Cette quiétude qui saute aux yeux n’a pas toujours été présente. Après le passage du cyclone Hollanda, Lallmatie a fait la une des journaux avec la psychose qu’avait provoquée le phénomène Touni minwi, alors qu’il y avait un black-out dans la région. Ce mauvais souvenir trotte dans les têtes. “C’était une personne de la région qui faisait cela. Aujourd’hui, il n’y en a plus”, affirme Vijay Newoor, 69 ans, cordonnier. “Ça n’a jamais existé, je suis sorti moi-même pour aller voir. Je n’ai jamais rien vu”, confie pour sa part Parmonon Kathapermall, boutiquier de 69 ans.

Des histoires farfelues.

Ce dernier est un des doyens du village. Cet ancien marchand de pistaches et ses frères ont ouvert la première boutique de Lallmatie, qu’il gère aujourd’hui aux côtés de sa fille. Ils sont très connus dans les parages pour leurs délices sucrés, dont sont friands les clients de Lallmatie et d’ailleurs. Parmonon Kathapermall affirme que le village s’appelait “la mare leti” avant de se transformer en son nom actuel. À côté de la boutique se nichait une ancienne salle de cinéma, très populaire à l’époque. “Dimounn ti pe mont lor dimounn pou aste tiket”, raconte un autre habitant de la région.

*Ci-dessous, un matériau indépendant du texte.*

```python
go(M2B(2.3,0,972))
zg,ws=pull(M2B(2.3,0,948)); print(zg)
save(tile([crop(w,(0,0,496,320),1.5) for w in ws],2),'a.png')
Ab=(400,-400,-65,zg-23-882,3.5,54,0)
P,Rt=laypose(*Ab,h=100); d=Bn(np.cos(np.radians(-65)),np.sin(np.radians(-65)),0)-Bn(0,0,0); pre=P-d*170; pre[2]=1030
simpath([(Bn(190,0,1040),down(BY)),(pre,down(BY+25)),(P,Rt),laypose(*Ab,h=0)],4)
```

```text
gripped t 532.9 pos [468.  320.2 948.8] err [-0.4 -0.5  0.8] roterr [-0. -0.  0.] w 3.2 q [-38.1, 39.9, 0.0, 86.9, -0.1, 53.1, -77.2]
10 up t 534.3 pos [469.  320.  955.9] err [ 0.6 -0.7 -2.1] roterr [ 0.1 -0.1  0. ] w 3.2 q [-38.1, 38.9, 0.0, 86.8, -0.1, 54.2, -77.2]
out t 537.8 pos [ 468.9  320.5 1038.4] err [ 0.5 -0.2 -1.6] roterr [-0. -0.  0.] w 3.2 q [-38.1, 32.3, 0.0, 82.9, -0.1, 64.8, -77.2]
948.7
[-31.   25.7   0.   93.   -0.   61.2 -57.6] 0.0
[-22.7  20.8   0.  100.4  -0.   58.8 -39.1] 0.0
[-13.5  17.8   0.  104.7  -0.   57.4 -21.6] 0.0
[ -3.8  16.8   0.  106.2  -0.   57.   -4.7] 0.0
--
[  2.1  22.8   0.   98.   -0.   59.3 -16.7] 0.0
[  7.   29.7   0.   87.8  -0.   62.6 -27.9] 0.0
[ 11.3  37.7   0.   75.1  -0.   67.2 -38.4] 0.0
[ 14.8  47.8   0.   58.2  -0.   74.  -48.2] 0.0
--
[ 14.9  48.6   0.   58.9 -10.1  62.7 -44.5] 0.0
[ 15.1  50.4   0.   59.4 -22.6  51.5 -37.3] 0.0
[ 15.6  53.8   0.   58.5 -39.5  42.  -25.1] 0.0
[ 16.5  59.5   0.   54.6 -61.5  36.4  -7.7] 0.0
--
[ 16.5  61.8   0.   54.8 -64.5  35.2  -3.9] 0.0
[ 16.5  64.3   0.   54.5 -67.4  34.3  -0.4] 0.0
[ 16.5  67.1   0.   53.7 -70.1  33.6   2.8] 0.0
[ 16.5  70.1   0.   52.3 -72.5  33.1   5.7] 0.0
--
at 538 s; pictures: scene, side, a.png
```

Pour revenir à l’épisode du fameux loup-garou, plusieurs témoignages de l’époque parlaient de manifestations effrayantes, le soir venu. “C’était une psychose. Les gens disaient qu’ils avaient vu le loup-garou. Il y avait de nombreuses histoires farfelues. Certains affirmaient que leur bicyclette roulait toute seule. Un motocycliste roule malheureusement dans un trou et vient affirmer que c’est le loup-garou qui l’a fait tomber. Je n’y croyais pas au début, mais à force d’entendre des histoires, j’ai fini par douter. Un intellectuel avait raconté que le loup-garou était venu chez lui et qu’il l’avait serré dans ses bras. Il l’aurait lâché après que celui-ci a commencé à prier. Cela m’avait quelque peu perturbé. Un soir, en arrivant à la maison, je me suis rendu compte que j’avais oublié ma bicyclette près de la croisée. Je n’ai pas eu le courage d’aller la chercher. J’y suis allé le lendemain matin.”

Développement.

La psychose avait sans doute été accentuée par l’histoire de la “calèche de Lallmatie” qui, quelques années plus tôt, avait créé un vent de panique dans le village. Certains habitants affirmaient avoir aperçu deux vieilles femmes habillées tout en blanc montant des chevaux blancs vers minuit.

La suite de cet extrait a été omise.